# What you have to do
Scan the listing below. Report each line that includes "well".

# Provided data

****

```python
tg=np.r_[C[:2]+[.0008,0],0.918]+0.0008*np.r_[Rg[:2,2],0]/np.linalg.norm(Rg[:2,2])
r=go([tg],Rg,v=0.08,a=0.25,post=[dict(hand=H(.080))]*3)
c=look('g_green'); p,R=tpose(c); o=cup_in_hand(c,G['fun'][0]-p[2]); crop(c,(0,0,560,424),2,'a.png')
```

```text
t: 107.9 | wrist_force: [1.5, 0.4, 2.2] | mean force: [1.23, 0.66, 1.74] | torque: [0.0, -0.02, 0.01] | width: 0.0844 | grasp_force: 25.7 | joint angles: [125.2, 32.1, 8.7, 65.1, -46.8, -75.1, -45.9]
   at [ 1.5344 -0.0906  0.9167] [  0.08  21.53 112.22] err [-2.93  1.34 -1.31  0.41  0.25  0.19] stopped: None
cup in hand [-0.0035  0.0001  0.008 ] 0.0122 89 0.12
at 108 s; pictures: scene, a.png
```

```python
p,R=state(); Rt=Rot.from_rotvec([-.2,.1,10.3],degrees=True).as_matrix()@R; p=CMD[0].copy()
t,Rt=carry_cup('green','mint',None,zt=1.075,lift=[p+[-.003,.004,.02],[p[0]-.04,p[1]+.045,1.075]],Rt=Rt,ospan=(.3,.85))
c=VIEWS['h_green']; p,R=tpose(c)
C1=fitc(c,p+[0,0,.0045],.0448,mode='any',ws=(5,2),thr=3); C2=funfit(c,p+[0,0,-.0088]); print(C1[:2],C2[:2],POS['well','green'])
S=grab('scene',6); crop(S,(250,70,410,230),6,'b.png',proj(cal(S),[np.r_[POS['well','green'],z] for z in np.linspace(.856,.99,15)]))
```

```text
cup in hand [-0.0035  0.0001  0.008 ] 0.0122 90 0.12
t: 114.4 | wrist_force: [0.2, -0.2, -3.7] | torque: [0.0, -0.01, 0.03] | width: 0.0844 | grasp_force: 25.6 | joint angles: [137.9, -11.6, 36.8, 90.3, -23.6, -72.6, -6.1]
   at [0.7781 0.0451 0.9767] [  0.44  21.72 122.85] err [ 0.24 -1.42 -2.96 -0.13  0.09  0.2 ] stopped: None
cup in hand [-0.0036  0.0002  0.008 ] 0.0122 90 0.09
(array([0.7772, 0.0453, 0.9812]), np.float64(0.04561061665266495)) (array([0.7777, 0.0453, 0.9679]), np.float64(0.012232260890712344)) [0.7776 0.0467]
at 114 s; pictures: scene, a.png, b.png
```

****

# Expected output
C1=fitc(c,p+[0,0,.0045],.0448,mode='any',ws=(5,2),thr=3); C2=funfit(c,p+[0,0,-.0088]); print(C1[:2],C2[:2],POS['well','green'])
S=grab('scene',6); crop(S,(250,70,410,230),6,'b.png',proj(cal(S),[np.r_[POS['well','green'],z] for z in np.linspace(.856,.99,15)]))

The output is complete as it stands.